New technologies focus on putting the customer first

“Rewiring” the branch

Empty lobbies and idle teller lines attest to the fact that the transaction-based model of the bank branch is becoming obsolete, as call center, ATM, online, and mobile-banking channels gain (or continue to gain) customer favor.

However, just as new technology has reinvented a great deal of the business of banking, other new technologies are seen as keys to fundamentally restoring relevance to the branch. With certain emerging technologies, the new branch likely will be smaller in size, more self-sufficient, geared to making it easy for customers to serve themselves where appropriate, and capable of instantly meshing with all the other digital channels offered by the bank.

Most important, staff members at the new branch will know—really know—their customers and will have the tools to provide intensely customized service to each of them.

“The branch is definitely not going to go away. It is definitely changing into something new,” says Jaime Dominguez, director, product management at Fiserv. “It’s no longer about transactions. Technology plays a lot into that.”

Nigel Smith, managing director of Accenture Banking Distribution and Marketing Services in North America, agrees, pointing out that “The branch channel still represents a huge percentage of customer and product acquisition. The conundrum [bankers] face is that the branch channel is the most expensive to maintain … The branch of the future will be much more about being an access point into what the bank as a whole can do, but with a lot of those services being provided more remotely.”

Branch of the future here now

New Dominion Bank, chartered in 2005 and based in Charlotte, N.C., with $600 million in assets, has four branches—none of which has anything like a teller window.
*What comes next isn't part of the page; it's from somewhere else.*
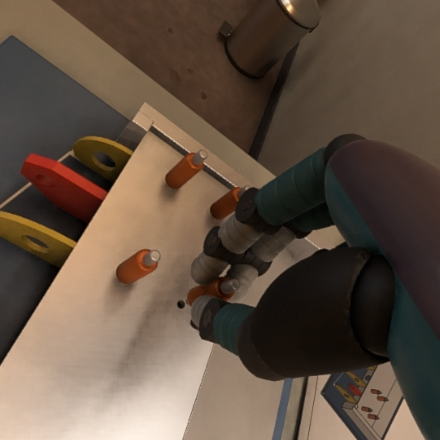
“We abandoned the traditional teller line,” says Todd Barbee, senior vice-president of operations at New Dominion. “All of our branch employees are capable of taking deposits or opening accounts. If you walk in, you can deal with the same person to do all of that.”

Several tools make this possible. First is the use of custom-built, L-shaped work stations where both the bank representative and the customer can sit and, due to swivel-mounted screens, work cooperatively to conduct whatever business is necessary. Also located in each of these stations is a teller cash dispenser—essentially, a 1,100-pound safe with electronic cash slots—which automatically keeps track of deposits and withdrawals. With all the money secured safely, both customer and rep can interact more freely than at a traditional counter.
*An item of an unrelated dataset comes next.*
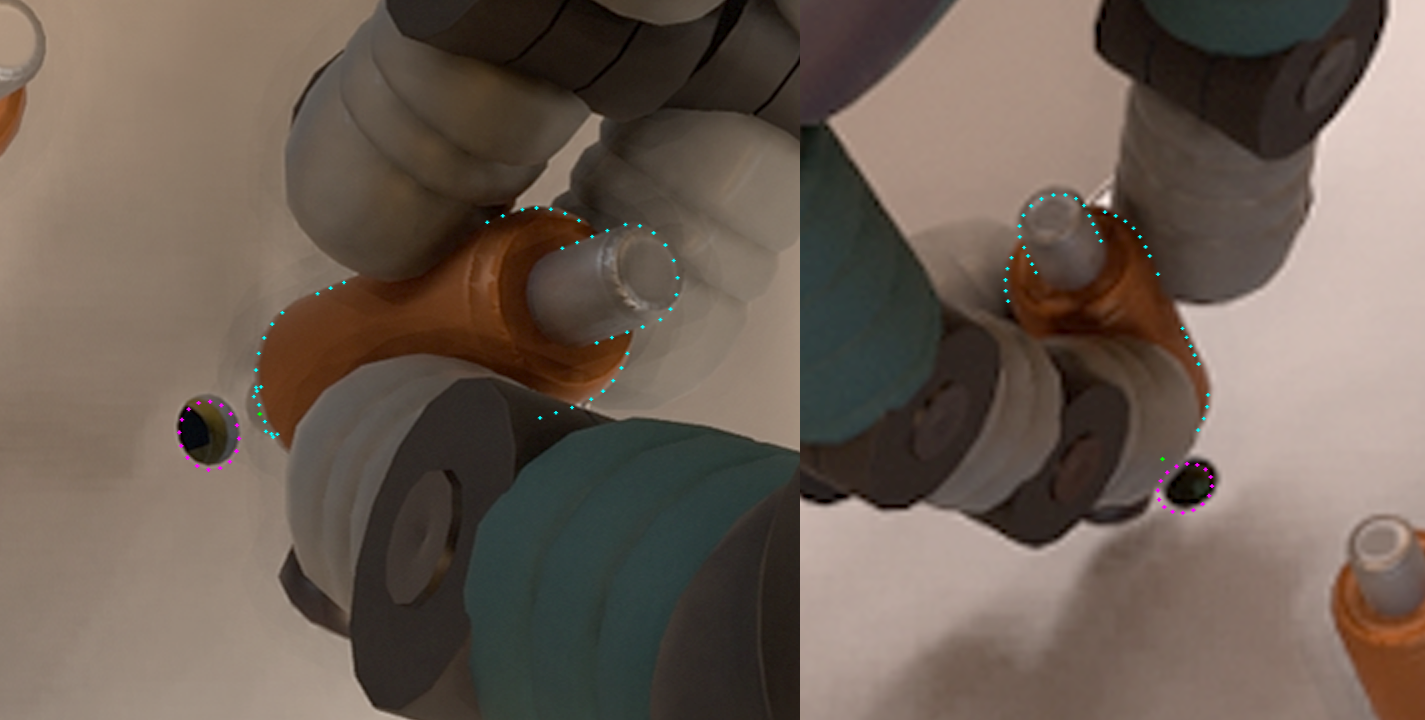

(Regular readers of ABABJ may recall a very similar setup used by Bank of Smithtown—now part of Peoples Bank—in Smithtown, N.Y.)
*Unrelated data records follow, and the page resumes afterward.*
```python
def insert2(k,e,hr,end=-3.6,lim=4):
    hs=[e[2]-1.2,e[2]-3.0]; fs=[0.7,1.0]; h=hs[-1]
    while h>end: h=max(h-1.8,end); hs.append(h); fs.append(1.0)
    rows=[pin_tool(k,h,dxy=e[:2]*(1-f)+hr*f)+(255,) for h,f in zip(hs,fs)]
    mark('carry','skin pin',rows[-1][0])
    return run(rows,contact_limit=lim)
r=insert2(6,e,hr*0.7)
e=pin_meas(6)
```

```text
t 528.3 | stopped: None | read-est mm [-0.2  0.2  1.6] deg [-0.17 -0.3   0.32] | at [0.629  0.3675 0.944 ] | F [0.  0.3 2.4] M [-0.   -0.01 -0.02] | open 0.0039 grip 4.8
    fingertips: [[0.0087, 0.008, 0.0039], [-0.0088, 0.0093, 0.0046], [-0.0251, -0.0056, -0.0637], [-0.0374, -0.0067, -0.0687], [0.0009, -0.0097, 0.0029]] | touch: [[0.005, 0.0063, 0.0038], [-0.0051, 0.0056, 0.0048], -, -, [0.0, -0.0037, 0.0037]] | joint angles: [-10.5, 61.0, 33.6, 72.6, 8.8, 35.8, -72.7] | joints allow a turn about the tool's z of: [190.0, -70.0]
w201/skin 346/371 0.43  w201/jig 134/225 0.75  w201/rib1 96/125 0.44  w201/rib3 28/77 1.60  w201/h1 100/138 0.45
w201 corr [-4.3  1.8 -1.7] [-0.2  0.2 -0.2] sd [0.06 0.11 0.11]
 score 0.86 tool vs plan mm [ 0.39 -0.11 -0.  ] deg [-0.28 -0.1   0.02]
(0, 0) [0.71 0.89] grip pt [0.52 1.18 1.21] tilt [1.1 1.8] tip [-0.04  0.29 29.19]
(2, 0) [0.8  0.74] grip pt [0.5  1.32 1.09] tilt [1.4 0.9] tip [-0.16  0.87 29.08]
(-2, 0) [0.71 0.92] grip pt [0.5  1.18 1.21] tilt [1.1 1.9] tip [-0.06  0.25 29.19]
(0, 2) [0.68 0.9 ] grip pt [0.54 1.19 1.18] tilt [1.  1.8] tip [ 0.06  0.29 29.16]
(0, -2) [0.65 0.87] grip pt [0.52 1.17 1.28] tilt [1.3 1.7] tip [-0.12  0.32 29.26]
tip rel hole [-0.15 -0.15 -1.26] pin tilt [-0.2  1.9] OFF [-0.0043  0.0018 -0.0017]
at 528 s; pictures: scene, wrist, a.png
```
Other new technology has New Dominion redefining its branches, particularly through innovative ways of using remote capture. Bankers regularly go to their customers’ offices to make it more convenient for them to open accounts or set up direct deposit. “It’s almost like taking the branch to them” through a technological twist, Barbee says. Also in beta test is remote cash capture, in which commercial customers will be fitted out with special safes on their own premises, but which have systems that count, verify cash as it is deposited on site, and signal the branch with the information in real time. In this way, the cash is secured, and the bank is allowed to give the merchants provisional credit much sooner than if the cash had to be physically transported and deposited at the branch.

“We have attempted to be very early adopters of technology. It’s really been a winning situation for the bank. It allows us to compete with Bank of America and Wells Fargo, which are, literally, right out our window,” says Barbee.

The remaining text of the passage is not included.